Nun hatte das Bundeskartellamt den Staatsvertrag hierauf geprüft und in dessen § 5 im Absatz 3 eine solche unzulässige Massnahme gesehen.
Diese Bestimmung im Staatsvertrag verstärke nämlich die im Blockvertrag vereinbarte Gebietsaufteilung unter den Lottogesellschaften. Diese Vorschrift sagt nämlich, dass danach die Zustimmung zu einem Tätigwerden in einem anderen Bundesland auch versagt werden könne, um Wettbewerb unter den Lottogesellschaften zu unterbinden.
Nach Ansicht des OLG Düsseldorf ist es mit europäischem Recht nicht vereinbar, wenn die Lottogesellschaften durch Landesrecht davon abgehalten würden, ihren Vertrieb auf andere Bundesländer auszudehnen.Dies hat der BGH ebenfalls nicht beanstandet.
Dagegen hat der Kartellsenat nun die Rechtmäßigkeit der Verfügung des Bundeskartellamtes insoweit bezweifelt, als dort den Bundesländern die Möglichkeit genommen wird, die Tätigkeit nicht erst nach Aufnahme der Tätigkeit der aus anderen Bundesländern stammenden Lottogesellschaften zu untersagen, sondern aus ordnungsrechtlichen Gründen auch schon rein präventiv.
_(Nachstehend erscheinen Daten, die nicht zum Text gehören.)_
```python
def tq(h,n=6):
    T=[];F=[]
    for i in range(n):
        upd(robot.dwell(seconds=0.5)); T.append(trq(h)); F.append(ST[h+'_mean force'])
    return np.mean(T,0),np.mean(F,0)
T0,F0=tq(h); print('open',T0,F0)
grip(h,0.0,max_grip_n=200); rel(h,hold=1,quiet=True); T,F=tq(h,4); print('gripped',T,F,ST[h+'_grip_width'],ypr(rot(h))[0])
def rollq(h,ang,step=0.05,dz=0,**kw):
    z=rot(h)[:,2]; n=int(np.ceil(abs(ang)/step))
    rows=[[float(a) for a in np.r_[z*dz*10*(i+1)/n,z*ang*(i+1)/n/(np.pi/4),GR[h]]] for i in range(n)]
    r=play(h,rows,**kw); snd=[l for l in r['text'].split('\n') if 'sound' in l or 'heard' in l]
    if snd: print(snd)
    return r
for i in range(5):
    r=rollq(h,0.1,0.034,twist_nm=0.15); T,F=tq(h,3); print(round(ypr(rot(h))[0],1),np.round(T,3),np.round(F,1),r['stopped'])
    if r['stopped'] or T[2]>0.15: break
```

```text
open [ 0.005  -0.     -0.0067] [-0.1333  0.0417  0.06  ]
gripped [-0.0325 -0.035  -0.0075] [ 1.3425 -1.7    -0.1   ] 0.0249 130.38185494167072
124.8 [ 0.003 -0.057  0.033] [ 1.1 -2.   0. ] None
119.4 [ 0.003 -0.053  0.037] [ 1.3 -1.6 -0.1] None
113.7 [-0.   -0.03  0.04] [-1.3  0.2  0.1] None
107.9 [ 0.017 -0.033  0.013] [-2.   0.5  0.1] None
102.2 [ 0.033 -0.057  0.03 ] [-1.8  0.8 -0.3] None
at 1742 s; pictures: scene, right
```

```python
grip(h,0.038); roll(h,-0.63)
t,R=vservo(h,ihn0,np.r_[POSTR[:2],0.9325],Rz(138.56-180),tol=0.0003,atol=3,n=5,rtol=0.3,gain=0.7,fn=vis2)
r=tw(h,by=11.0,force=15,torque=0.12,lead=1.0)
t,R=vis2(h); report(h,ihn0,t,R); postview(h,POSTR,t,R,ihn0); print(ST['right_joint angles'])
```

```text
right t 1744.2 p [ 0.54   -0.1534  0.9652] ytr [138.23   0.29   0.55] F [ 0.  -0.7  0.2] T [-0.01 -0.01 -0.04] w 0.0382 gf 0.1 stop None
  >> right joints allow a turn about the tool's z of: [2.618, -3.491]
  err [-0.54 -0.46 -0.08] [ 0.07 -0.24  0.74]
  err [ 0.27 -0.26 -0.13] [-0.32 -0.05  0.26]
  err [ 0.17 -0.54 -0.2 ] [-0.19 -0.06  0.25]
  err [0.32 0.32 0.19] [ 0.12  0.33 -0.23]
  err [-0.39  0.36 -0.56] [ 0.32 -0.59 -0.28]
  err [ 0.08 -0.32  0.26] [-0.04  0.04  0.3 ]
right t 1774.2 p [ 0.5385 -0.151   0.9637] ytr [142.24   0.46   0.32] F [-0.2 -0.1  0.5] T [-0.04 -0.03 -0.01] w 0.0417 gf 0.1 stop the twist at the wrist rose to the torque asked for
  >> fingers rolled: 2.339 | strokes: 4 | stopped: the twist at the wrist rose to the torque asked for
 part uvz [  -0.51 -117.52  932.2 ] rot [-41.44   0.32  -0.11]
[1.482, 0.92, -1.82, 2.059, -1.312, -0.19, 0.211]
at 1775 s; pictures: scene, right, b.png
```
Der BGH hat hierzu ausgeführt: „Ein landesrechtlicher Erlaubnisvorbehalt für die Tätigkeit von Lottogesellschaften anderer Bundesländer erscheine bei vorläufiger Beurteilung gemeinschaftsrechtlich unbedenklich. Die territoriale Beschränkung einer landesbehördlichen Erlaubnis auf das jeweilige Bundesland berühre jedenfalls hier nicht den Schutzbereich der gemeinschaftsrechtlichen Niederlassungs- und Dienstleistungsfreiheit, da diese Grundfreiheiten nur zwischen den Mitgliedstaaten gelten, jedoch nicht im Verhältnis zwischen staatlichen Lottogesellschaften eines Mitgliedstaates. Der Erlaubnisvorbehalt beeinträchtige bei summarischer Prüfung auch nicht ohne weiteres die praktische Wirksamkeit der gemeinschaftsrechtlichen Wettbewerbsregeln. Nicht auszuschließen seien berechtigte ordnungsrechtliche Gründe auf Seiten der Länder, den Internetvertrieb durch Lottogesellschaften aus anderen Bundesländern von vornherein zu verbieten oder einzuschränken.“
Der BGH hat explizit bezug genommen auf das Urteil des Bundesverfassungsgerichts zum Bayerischen Staatslotteriegesetz. Danach liege es nicht fern, auch die Bereitstellung neuer oder zusätzlicher Vertriebsmöglichkeiten im Internet für bereits verfügbare Spielangebote durch weitere staatliche Lottogesellschaften als unzulässig anzusehen.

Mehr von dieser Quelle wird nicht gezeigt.